Appawoo likewise moved to vacate his murder sentence under Section(s) 2255, raising the same issue. The district court in that case relied on the decision in Cuch to deny the motion in an unpublished order. See Appawoo R. Vol. I, Tab 24. Both Cuch and Appawoo now appeal, incorporating the report and recommendation of the magistrate judge in Cuch as the primary basis for their arguments. See Cuch Br. at 4-5 app. D; Appawoo Br. at 7.

DISCUSSION

We note at the outset that we may properly examine a district court's subject matter jurisdiction on collateral review. See 28 U.S.C. § 2255; United States v. Cook, 997 F.2d 1312, 1320 (10th Cir. 1993) ("[J]urisdictional issues are never waived and can be raised on collateral attack . . . ."). We review jurisdictional issues de novo. E.g., Kelley v. Michaels, 59 F.3d 1055, 1057 (10th Cir. 1995). These motions present additional, related legal issues that are likewise subject to our plenary review. See United States v. Maher, 919 F.2d 1482, 1485 (10th Cir. 1990). We address each of these issues in turn.

1.

The Supreme Court can and does limit the retroactive application of subject matter jurisdiction rulings. For example, in O'Callahan v. Parker, 395 U.S. 258 (1969), overruled by Solorio v. United States, 483 U.S. 435 (1987), the court held that constitutional restraints deprived military courts of jurisdiction to try individuals for nonservice connected crimes. Nevertheless, in Gosa v. Mayden, 413 U.S. 665 (1973), the Court refused to apply its ruling retroactively to invalidate convictions on collateral review.

See generally Linkletter v. Walker, 381 U.S. 618, 629 (1965) ("[W]e are neither required to apply, nor prohibited from applying, a decision retrospectively . . . ."); Great No. Ry. v. Sunburst Oil Ref. Co., 287 U.S. 358, 364 (1932) (Cardozo, J.) (U.S. Constitution has "no voice upon the subject" of retroactivity; courts are free to apply judicial decisions prospectively, in their discretion, "whenever injury or hardship will thereby be averted").

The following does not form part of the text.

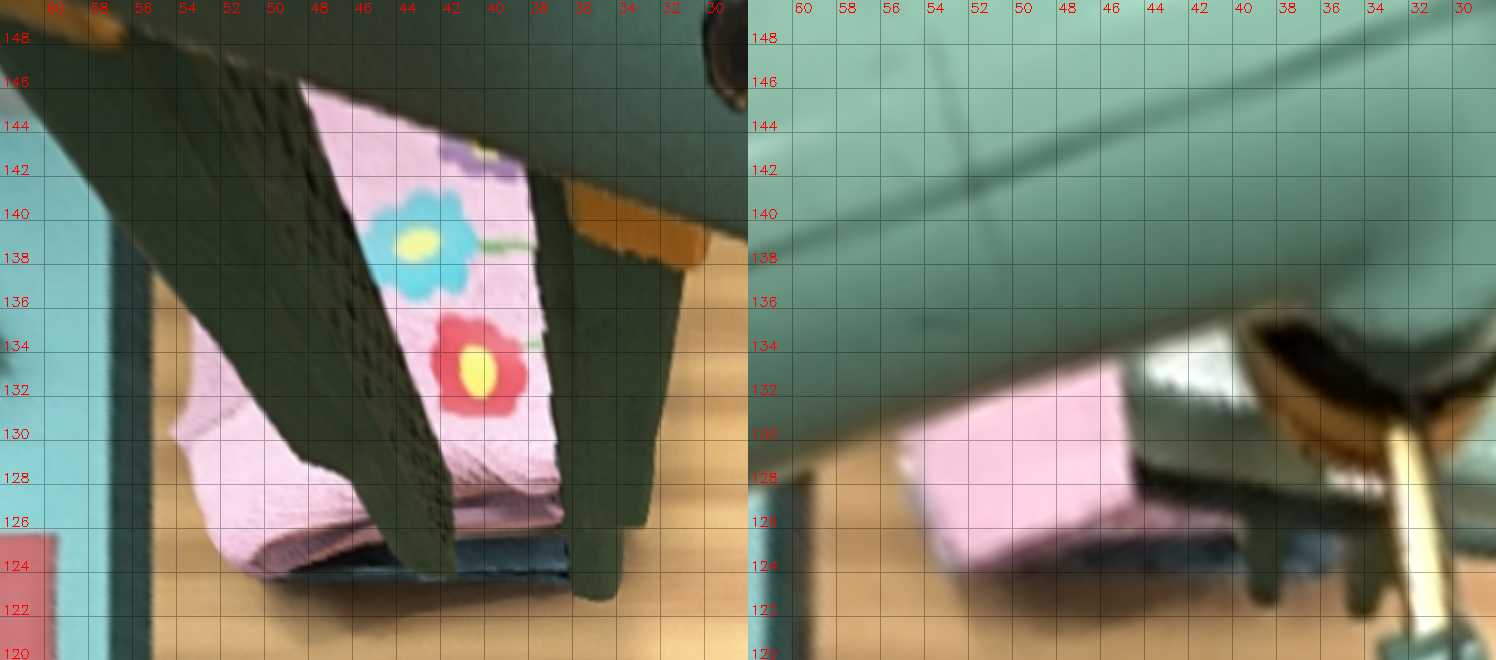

Likewise, in Northern Pipeline Construction Co. v. Marathon Pipe Line Co., 458 U.S. 50 (1982), the Court held that the Bankruptcy Act of 1978 had unconstitutionally vested Article I bankruptcy courts with power to determine certain questions reserved to Article III courts. Faced with the inevitable consequences of its decision, the Supreme Court determined to apply its decision prospectively only. Id. at 87-88, 92; cf. Buckley v. Valeo, 424 U.S. 1, 140-43, (1976) (per curiam) (prospectively invalidating adjudicatory power of Federal Election Commission); Chicot County Drainage Dist. v. Baxter State Bank, 308 U.S. 371, 374-77 (1940) (prospectively invalidating bankruptcy jurisdiction); supra note 6.

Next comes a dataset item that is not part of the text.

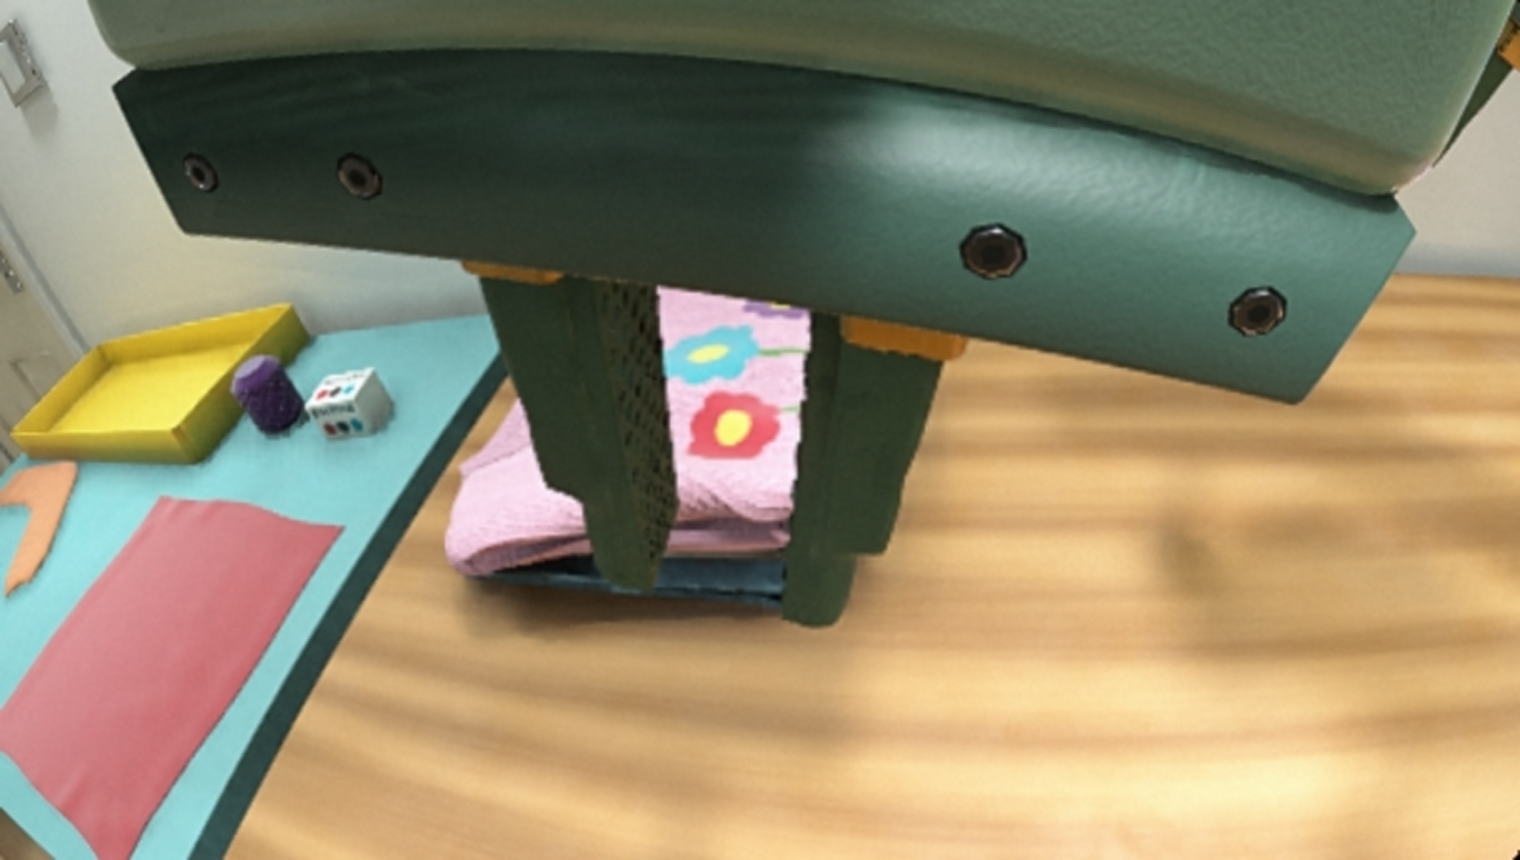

Concededly, the point is not without dispute. In Firestone Tire Rubber Co. v. Risjord, 449 U.S. 368, 379 (1981), Justice Marshall wrote for the Court that "[a] court lacks discretion to consider the merits of a case over which it is without jurisdiction, and thus, by definition, a jurisdictional ruling may never be made prospective only." The prospective jurisdictional ruling in Marathon, in which Justice Marshall joined, makes no mention of the Risjord decision. However, commentators have noted the discrepancy between what the Supreme Court said in Risjord and what it did in Marathon. See, e.g., John Bernard Corr, Retroactivity: A Study in Supreme Court Doctrine "As Applied", 61 N.C. L. Rev. 745, 790-92 (1983) (discussing "Retroactivity for Jurisdictional Matters"); see also Budinich v. Becton Dickinson Co., 486 U.S. 196, 203 (1988) (quoting Risjord without mentioning Marathon).

The law on the point is settled in our circuit. Before the Supreme Court decided Gosa, we reached a similar conclusion regarding the prospectivity of O'Callahan, as did several other courts. See Schlomann v. Moseley, 457 F.2d 1223, 1227-30 (10th Cir. 1972), cert. denied, 413 U.S. 919 (1973). In Schlomann, we recognized the clear "jurisdictional basis" of O'Callahan, but nevertheless concluded that prospective application was more appropriate under the circumstances. Id. at 1226, 1227-30.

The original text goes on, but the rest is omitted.